It would be nice to be able to use /var/db/pkg as a repository tree on itself that can then be used by other machines on the network. Thus manually updating one machine and that other machine automatically (once a day) update their local repository and update to the packages listen in there.
You mean that emerging a package on one system results in it being emerged on other systems on your LAN? Let's move away from implementation specifics (/var/db/pkg) and talk a bit more about what you want to accomplish (automated LAN upgrades?)

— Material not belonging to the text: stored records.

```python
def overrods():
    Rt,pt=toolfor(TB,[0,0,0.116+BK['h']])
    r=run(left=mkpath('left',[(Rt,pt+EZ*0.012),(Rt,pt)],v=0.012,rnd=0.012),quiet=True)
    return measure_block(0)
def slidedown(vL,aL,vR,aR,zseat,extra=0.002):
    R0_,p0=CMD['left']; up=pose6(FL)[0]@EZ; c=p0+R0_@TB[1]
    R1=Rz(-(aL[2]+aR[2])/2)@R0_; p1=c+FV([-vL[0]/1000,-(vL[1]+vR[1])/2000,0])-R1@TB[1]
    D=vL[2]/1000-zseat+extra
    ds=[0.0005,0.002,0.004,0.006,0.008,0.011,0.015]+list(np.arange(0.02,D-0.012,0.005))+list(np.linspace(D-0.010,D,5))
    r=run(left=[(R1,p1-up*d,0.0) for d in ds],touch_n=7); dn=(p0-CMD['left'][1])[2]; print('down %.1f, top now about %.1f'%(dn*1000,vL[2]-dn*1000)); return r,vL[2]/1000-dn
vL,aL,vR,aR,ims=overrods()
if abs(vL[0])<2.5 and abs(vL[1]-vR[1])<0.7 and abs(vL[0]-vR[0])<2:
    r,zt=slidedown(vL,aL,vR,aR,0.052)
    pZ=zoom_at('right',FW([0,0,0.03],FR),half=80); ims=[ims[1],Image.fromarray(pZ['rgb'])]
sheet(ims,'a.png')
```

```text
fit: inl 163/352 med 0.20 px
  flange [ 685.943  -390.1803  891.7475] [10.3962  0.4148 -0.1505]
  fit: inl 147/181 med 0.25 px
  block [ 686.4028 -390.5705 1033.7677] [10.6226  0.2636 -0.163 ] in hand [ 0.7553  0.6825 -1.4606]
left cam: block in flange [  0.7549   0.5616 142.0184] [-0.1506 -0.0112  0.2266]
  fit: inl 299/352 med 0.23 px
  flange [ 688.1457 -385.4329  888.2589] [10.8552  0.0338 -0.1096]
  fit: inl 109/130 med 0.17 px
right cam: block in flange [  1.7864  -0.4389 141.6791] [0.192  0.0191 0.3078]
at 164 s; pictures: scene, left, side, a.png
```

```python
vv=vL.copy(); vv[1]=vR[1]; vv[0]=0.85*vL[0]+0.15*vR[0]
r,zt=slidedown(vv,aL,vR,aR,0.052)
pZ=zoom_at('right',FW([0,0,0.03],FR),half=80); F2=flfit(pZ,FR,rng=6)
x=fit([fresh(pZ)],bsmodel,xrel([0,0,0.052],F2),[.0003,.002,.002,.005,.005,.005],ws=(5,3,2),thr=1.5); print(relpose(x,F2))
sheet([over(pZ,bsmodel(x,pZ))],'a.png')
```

i developed a quick and dirty solution for this kind of thing (assuming this is what you meant :)) ... first, a shared /usr/portage/ tree via samba or whatever net-fs floats your boat. export /usr/portage/ as read only with guest permissions. then export /usr/portage/distfiles/ with write permissions and guest access. this is of course a very large security problem on some networks, but in my case, i'm sitting on a personal house lan with 4 comps w/gentoo ... works wonders. if this is not a possibility, just do a mount -o bind on /usr/portage/distfiles (after you mount /usr/portage/ of course) to access the dir locally, and setup a local mirror in /etc/make.conf (wget -m --no-parent http://www.ibiblio.org/gentoo) finally, a local cron job that does 2 things: (1) emerge world -u -p (2) emerge world -u an e-mail is sent with (1) as the body and (2) as a zipped up attachment ... and of course on the server i run 'emerge rysnc' before the upgrades, grepping out "/$" and "files." ... emerge rsync | grep -v "/$" | grep -v "files."
same idea as #10149
Given the age and the fact that a clever setup is the fix for this problem...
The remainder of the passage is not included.